Ив взяла подсвечник с огарком, стоящий на комоде, и обернулась в последний раз.
— Может быть, тебе пора наконец научиться сомневаться, — сказала она и вышла.
Дверь за ней закрылась.
Глава 11. Птицелов
Некоторое время — как потом выяснилось, восемь дней — прошло в болезненных падениях из мрака в туман и обратно во мрак.
Туман был холодным и сырым, окунувшееся в него тело бил озноб, а голоса, продиравшиеся сквозь белёсую пелену, хохотали как безумные и несли полную чушь. Марвин трясся от ужаса, а иногда от стыда, если узнавал в говоривших Гвеннет, Робина Дальвонта или Рысь. Он думал, они приходят мучить его за то, что он с ними сделал, но, кажется, они даже не знали, что он здесь.
Во мраке голосов не было, да и ничего не было, кроме самого мрака, душного, плотного, забивавшегося в рот и ноздри, залеплявшего глаза и связывавшего всё тело, так что Марвин не мог даже метаться, только падал и падал сквозь вязкую тьму, будто в болоте тонул. Это было ещё гаже, чем туман, но зато здесь по крайней мере не было голосов.
Между мраком и туманом порой случались краткие проблески ясности, когда Марвин понимал, кто он и где находится. В первый такой проблеск он подумал, что опять попал в Нордем, и твёрдо решил, что это уже в последний раз, поэтому чуть не вышиб глаз человеку, который как раз в этот момент делал ему перевязку. На этот бессмысленный порыв ушли все его силы, и следующий проблеск случился нескоро. Стоял день, Марвин открыл глаза и тут же со стоном закрыл их, ослепнув от ударившего в лицо солнца, поэтому дальше мог только слушать.

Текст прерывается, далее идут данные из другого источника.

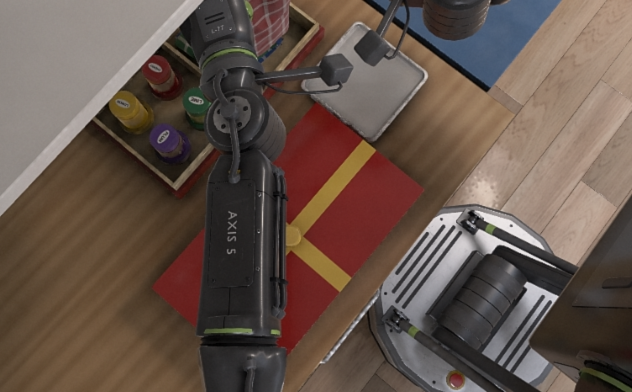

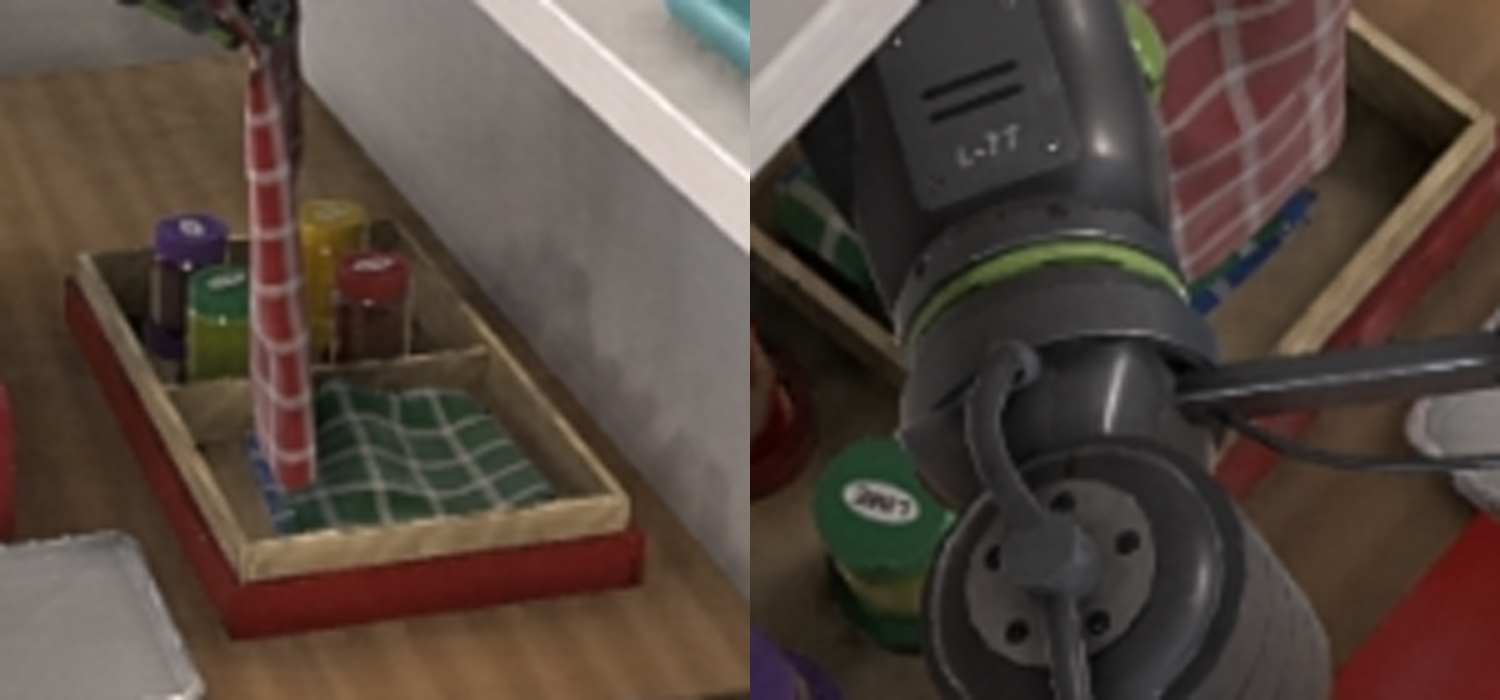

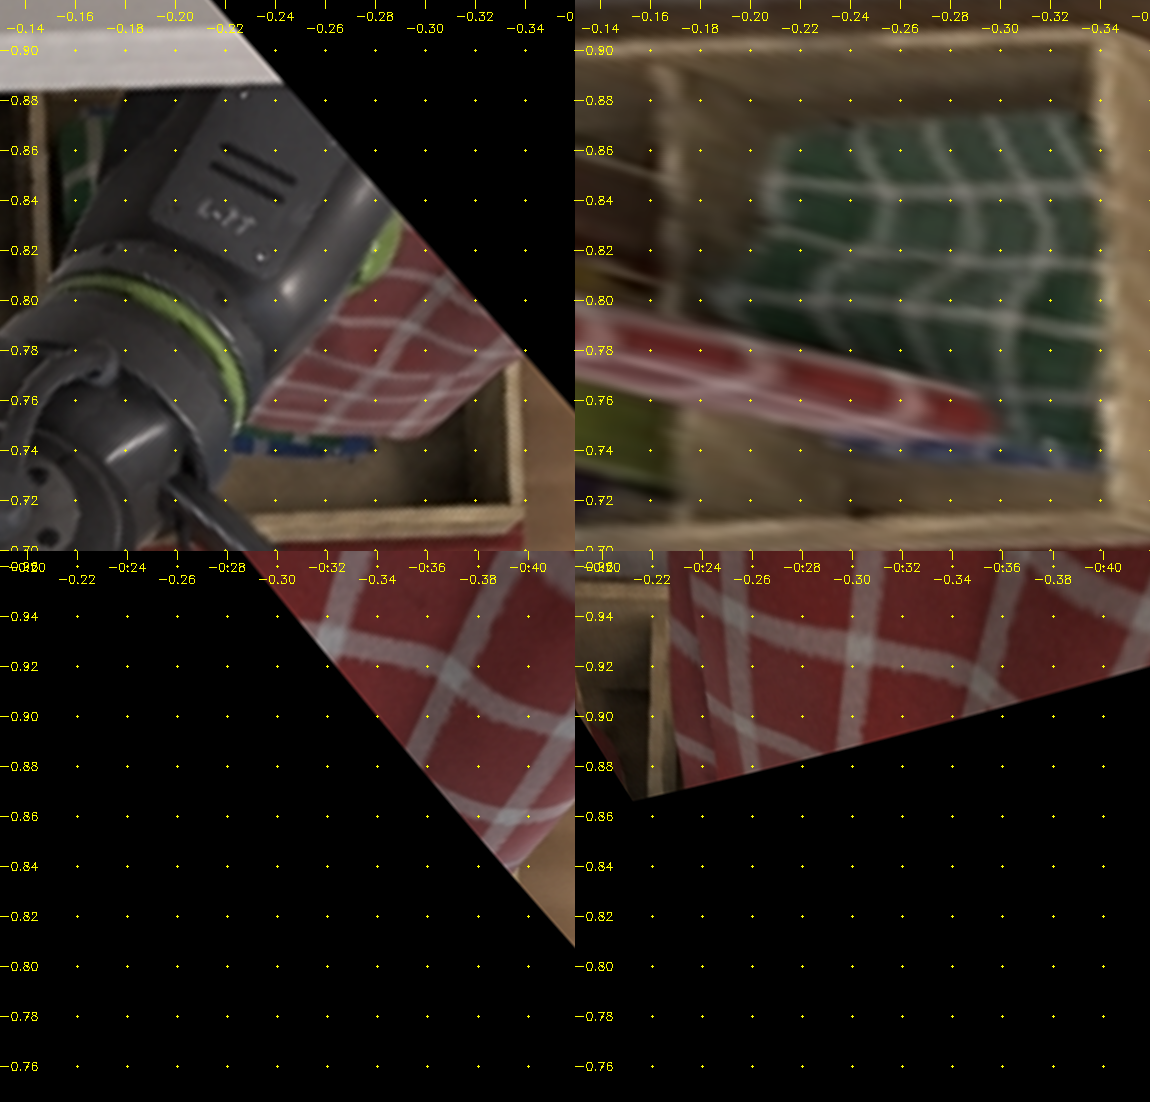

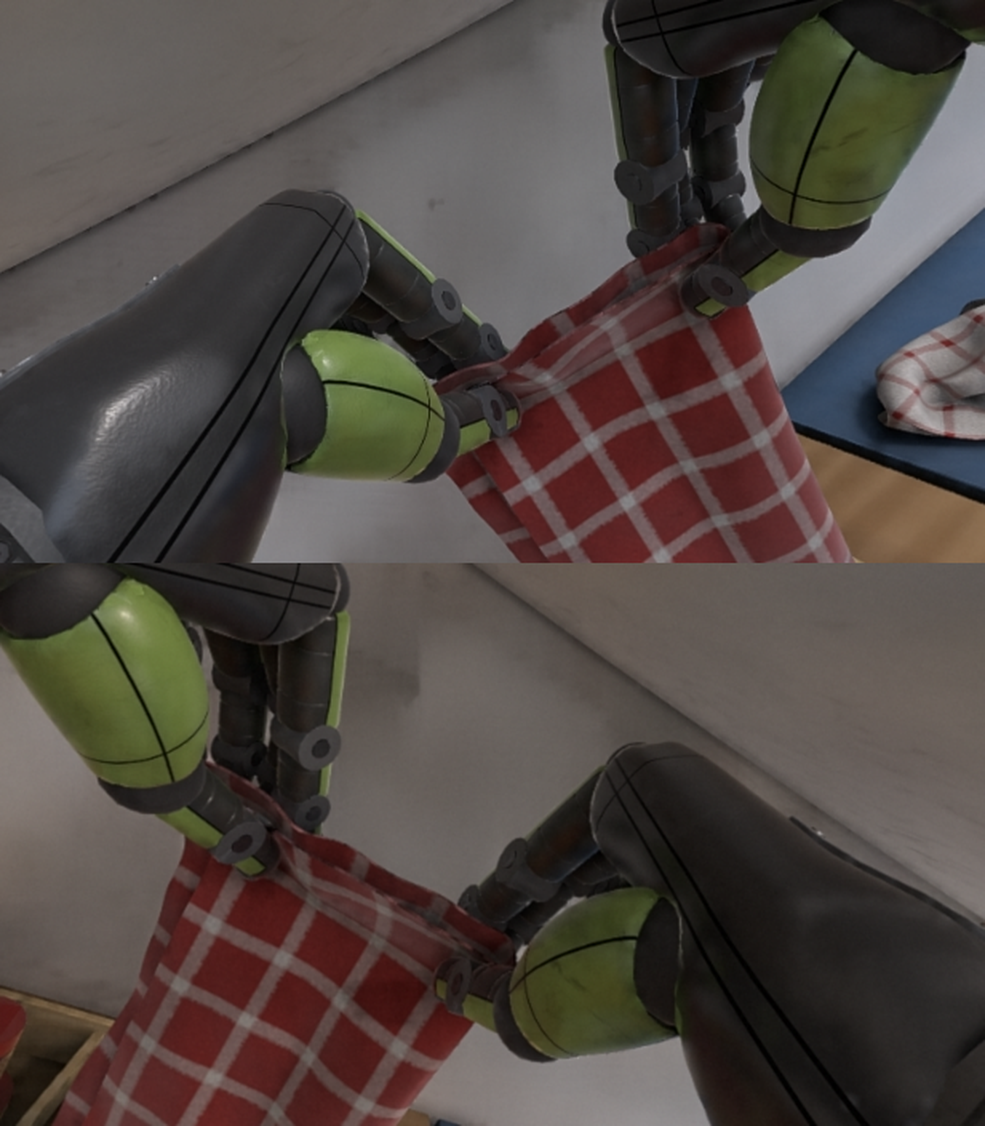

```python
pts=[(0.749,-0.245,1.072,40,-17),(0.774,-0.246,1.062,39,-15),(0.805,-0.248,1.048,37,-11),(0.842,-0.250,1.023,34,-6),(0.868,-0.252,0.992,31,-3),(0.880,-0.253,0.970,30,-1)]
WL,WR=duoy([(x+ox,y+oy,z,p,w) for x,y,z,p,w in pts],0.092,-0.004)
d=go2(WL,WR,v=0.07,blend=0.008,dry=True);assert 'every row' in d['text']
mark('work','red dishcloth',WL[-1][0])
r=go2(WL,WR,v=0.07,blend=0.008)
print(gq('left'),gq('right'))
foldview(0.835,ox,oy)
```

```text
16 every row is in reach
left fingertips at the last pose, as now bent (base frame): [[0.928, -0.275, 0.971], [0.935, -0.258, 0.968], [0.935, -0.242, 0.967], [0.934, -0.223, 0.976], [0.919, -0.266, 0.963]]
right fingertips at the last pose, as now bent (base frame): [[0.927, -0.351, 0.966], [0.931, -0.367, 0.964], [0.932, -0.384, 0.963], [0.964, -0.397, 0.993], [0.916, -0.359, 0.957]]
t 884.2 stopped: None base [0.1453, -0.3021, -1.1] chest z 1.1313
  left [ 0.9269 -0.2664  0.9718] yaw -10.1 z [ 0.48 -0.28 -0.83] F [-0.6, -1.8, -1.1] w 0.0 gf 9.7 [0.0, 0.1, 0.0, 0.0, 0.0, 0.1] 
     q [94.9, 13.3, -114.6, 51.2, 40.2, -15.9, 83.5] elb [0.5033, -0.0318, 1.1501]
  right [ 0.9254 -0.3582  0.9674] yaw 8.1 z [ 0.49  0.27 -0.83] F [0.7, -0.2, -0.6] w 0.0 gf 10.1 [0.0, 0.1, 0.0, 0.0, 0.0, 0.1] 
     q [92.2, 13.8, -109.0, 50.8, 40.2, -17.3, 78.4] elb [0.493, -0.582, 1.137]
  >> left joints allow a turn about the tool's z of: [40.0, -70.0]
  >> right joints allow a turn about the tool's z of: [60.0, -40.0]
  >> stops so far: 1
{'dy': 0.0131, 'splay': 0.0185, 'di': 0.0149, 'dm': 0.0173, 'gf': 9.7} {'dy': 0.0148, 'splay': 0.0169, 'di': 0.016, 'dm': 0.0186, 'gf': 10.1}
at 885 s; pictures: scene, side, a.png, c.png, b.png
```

— Заражение вот-вот распространится на всё тело. Руку придётся отнять, хотя я не уверен, что и это поможет…
Голос оборвался изумлённым вскриком, когда Марвин стремительно выбросил вперёд руку — ту самую, на которую покушался этот ублюдок — и сгрёб костоправа за грудки.
— Только попробуй, — зловеще предупредил он и снова потерял сознание.
В следующий проблеск Марвин сразу же схватился одной рукой за другую, лихорадочно провёл ладонью по всей её длине, от плеча до пальцев. Облегчённо вздохнул и вдруг почувствовал запах базилика. Этот запах будил в нём какое-то смутное воспоминание, но затопившее Марвина мгновением раньше облегчение было слишком сильно, чтобы думать о чём-то другом, и он снова вздохнул и соскользнул обратно во мрак.
Потом он наконец понял, что пришёл к месстрес Ив из Мекмиллена. Воспоминание об этом было путаным и обрывочным, Марвин не помнил, что говорил ей, но знал, что она его приняла. Он попытался понять, не видел ли её между мраком и туманом, но так и не смог, и это его расстроило. Проблески ясного разума случались всё чаще, и Марвин ждал их с нетерпением, всякий раз всё настойчивее выкарабкиваясь из мрака и мглы и всё сильнее сопротивляясь, когда они звали его назад. Он хотел подольше задержаться в реальности, чтобы увидеть Ив и сказать ей, что он не принёс в Мекмиллен зла.
Недели через две он сообразил, что можно её просто позвать.